Érase un caracol que cuando había lluvia de estrellas, salía a navegar. Y le daba igual: unas veces derrapaba, otras tragaba sopa de sal y siempre adelantaba barcos grandes y cruceros. Sin parar. Los viajeros, sorprendidos, agitaban sus brazos y le saludaban al pasar.
Este fue el mensaje del capitán: “Chicuelo, te vas a hundir un día de estos en el agua, sin más. Porque te crees más veloz que los demás. No entiendes las normas y te vas a agotar. El mar está hecho para grandes marineros que controlan sus barcos con el timón. Saben a qué puerto quieren llegar.

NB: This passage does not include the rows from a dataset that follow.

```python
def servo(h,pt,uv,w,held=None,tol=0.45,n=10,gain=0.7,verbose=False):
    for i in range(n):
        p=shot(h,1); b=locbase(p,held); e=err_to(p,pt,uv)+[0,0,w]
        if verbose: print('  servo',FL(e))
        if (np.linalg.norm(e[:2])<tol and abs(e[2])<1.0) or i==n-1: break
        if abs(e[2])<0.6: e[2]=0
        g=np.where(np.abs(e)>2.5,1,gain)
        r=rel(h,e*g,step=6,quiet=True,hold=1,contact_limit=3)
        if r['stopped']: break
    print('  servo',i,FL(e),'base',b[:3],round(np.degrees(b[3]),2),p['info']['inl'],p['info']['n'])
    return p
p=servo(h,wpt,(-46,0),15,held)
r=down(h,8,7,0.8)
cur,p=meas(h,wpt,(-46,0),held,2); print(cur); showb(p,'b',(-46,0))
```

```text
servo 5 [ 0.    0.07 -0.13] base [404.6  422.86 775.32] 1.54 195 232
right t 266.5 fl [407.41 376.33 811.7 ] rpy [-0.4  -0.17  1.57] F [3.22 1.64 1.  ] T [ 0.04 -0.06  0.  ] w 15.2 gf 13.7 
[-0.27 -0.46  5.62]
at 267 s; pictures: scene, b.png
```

Y simplemente van, sin rechistar”.
Había una estrella de mar que escuchó atenta sus palabras y subió trepando hasta la cubierta del barco. “Señor capitán, hay algo que tengo que aclarar, que para eso vivo en este lugar. Quizá sea usted quien no conoce los hábitos de esta masa de agua, tan transparente y con tanta paz. Mi amigo no desea contra la marea luchar, ni depender del carácter de las olas, ni del temporal. Tiene una casita hinchable, llena de chispetas de colores achuchables. En las noches de tormenta, se refugia en su interior, donde la luz propia brilla mejor. Al día siguiente, cuando la fauna marina está de buen humor, continúa su ruta sin temor. Capitán, ¿usted sabe cuál es el secreto del caracol? ¡Pues que él mismo sabe nadar a crol!”.